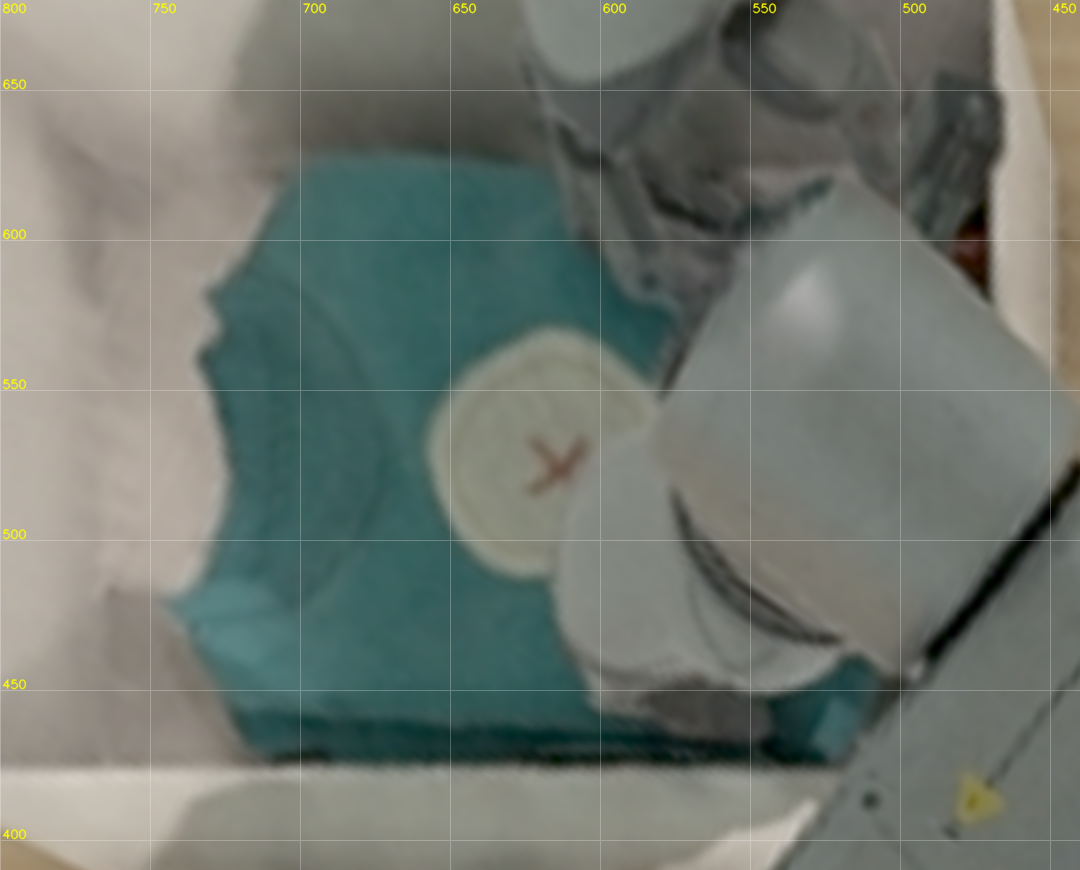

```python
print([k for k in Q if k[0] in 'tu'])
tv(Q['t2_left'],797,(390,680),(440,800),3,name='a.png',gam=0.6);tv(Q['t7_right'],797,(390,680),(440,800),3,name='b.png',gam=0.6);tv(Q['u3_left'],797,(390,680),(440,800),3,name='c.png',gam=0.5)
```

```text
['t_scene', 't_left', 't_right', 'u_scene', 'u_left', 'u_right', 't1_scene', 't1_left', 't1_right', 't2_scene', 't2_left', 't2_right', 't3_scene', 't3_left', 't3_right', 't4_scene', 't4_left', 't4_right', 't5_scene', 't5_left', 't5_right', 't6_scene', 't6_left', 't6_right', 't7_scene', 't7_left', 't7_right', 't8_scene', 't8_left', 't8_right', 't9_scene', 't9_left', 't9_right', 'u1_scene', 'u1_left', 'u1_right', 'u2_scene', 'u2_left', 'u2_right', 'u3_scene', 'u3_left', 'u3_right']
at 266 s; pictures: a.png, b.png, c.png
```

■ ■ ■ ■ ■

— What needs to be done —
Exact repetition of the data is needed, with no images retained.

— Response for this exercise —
```python
print([k for k in Q if k[0] in 'tu'])
tv(Q['t2_left'],797,(390,680),(440,800),3,name='a.png',gam=0.6);tv(Q['t7_right'],797,(390,680),(440,800),3,name='b.png',gam=0.6);tv(Q['u3_left'],797,(390,680),(440,800),3,name='c.png',gam=0.5)
```

```text
['t_scene', 't_left', 't_right', 'u_scene', 'u_left', 'u_right', 't1_scene', 't1_left', 't1_right', 't2_scene', 't2_left', 't2_right', 't3_scene', 't3_left', 't3_right', 't4_scene', 't4_left', 't4_right', 't5_scene', 't5_left', 't5_right', 't6_scene', 't6_left', 't6_right', 't7_scene', 't7_left', 't7_right', 't8_scene', 't8_left', 't8_right', 't9_scene', 't9_left', 't9_right', 'u1_scene', 'u1_left', 'u1_right', 'u2_scene', 'u2_left', 'u2_right', 'u3_scene', 'u3_left', 'u3_right']
at 266 s; pictures: a.png, b.png, c.png
```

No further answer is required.